Positive part of an array, maximum of two arrays

Hi to the developers,
It would be convenient to have built-in the max or min of an array and a real number, which means taking the max or min in each entry

real[int] aa(nn),res(nn);
real rr;
res=max(aa,rr);

would give res(i)=max(aa(i),rr)

This would simplify and fasten computations, avoiding to make explicit loops.

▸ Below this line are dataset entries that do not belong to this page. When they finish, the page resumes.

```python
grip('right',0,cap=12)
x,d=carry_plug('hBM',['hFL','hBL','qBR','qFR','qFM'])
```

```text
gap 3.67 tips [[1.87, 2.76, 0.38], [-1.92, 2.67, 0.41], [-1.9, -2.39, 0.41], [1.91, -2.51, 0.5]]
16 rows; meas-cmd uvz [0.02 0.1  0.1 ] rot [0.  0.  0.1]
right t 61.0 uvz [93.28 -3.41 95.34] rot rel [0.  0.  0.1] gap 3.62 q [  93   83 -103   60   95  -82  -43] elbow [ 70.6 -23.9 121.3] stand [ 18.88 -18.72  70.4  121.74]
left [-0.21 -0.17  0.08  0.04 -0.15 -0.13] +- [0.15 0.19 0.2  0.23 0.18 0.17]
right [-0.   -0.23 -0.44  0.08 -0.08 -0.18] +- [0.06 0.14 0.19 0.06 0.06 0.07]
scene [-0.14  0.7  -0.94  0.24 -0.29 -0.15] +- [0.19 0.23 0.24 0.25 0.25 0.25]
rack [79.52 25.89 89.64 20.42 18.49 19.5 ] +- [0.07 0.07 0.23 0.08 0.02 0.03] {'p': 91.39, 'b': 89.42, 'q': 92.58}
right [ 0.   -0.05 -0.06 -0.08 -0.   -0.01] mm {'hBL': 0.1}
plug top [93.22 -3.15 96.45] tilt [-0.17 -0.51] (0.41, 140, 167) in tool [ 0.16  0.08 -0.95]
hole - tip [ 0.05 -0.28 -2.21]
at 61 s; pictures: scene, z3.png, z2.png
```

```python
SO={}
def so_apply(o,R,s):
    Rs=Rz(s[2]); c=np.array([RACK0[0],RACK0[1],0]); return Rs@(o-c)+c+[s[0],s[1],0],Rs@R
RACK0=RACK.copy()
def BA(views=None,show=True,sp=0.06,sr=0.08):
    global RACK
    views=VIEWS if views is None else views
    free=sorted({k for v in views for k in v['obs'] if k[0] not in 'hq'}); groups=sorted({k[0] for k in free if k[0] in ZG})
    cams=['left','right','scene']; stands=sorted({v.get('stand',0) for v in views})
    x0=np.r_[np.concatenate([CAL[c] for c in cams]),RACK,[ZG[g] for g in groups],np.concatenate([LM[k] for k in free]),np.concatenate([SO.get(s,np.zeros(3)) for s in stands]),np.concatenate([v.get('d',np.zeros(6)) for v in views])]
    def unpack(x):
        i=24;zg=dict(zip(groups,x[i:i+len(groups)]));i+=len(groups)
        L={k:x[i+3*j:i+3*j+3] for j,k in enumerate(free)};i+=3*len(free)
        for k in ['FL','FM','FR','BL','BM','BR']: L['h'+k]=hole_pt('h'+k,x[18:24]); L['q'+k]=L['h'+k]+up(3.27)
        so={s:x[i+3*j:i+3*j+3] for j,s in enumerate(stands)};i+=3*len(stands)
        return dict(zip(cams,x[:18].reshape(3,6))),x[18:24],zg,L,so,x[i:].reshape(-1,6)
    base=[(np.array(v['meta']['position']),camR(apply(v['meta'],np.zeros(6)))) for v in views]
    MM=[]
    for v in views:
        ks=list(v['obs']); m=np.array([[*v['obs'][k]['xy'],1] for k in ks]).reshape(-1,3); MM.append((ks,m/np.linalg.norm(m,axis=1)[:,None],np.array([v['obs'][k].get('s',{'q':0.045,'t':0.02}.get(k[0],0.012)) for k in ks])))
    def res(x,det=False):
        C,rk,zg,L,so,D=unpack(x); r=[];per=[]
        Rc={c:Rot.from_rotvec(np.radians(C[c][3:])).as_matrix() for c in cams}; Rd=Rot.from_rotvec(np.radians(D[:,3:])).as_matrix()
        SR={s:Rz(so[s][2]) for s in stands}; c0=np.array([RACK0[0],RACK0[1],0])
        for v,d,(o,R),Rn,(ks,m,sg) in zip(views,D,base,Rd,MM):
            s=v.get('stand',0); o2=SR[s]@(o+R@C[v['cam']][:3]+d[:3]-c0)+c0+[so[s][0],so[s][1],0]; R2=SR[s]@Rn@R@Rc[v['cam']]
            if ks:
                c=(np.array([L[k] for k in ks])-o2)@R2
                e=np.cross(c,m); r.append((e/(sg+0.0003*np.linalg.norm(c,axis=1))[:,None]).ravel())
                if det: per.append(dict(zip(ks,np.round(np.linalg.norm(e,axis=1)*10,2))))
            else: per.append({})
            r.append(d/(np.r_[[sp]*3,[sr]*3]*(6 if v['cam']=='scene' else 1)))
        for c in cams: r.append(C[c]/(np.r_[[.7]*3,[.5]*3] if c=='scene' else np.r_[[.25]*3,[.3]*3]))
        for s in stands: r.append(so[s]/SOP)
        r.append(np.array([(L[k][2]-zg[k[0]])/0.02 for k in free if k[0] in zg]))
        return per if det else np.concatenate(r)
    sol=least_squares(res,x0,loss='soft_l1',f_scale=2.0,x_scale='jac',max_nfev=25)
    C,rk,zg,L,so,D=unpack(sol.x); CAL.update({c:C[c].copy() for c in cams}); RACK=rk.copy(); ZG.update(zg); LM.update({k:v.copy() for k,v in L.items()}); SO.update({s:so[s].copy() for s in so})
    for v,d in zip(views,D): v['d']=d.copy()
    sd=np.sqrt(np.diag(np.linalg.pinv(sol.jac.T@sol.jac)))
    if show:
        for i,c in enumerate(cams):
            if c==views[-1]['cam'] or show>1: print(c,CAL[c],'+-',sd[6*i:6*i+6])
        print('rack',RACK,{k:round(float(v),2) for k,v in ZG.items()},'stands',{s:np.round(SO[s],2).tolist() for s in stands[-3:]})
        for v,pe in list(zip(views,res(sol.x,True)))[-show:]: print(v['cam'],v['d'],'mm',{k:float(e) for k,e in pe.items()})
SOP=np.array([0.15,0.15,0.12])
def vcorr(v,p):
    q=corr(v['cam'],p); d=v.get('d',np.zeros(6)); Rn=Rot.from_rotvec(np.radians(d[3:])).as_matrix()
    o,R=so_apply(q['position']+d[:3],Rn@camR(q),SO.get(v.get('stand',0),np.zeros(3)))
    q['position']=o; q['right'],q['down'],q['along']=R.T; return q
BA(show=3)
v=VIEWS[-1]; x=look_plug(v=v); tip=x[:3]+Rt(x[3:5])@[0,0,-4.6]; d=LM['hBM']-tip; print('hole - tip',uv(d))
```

Then also useful would be the max (resp min) of two arrays of same length

real[int] aa(nn),bb(nn),res(nn);
res=max(aa,bb);

would do res(i)=max(aa(i),bb(i))
Thanks for your consideration.

Hi there. In case it is helpful, you can handle these more compactly with implicit loops:

for [i, ai : aa] res(i) = max(ai, rr);
for [i, ai : aa] res(i) = max(ai, bb(i));

Dear Chris,
Thanks for your suggestion. My idea was to have a “fast” operator encoded in C++,
useful when it is called many times. Indeed the “max” and “min” are the elementary bricks to build nonlinearities. But maybe it is not possible because not available as C++ built-in commands.
To compare with, the abs() operator is defined for an array probably because it is already defined in C++.
It follows that we can code for example for the max of two arrays aa,bb, writing \max(a,b)=a+\max(0,b-a), and \max(0,x)=(x+|x|)/2,

real[int] aa(nn),bb(nn),res(nn),diff(nn),aux(nn),pos(nn);
diff=bb-aa;
aux=abs(diff);
pos=diff+aux;
pos*=0.5;
res=aa+pos;

Then it runs faster than doing a FF++ explicit or implicit loop. But it is quite heavy to write this, and it is a source of errors.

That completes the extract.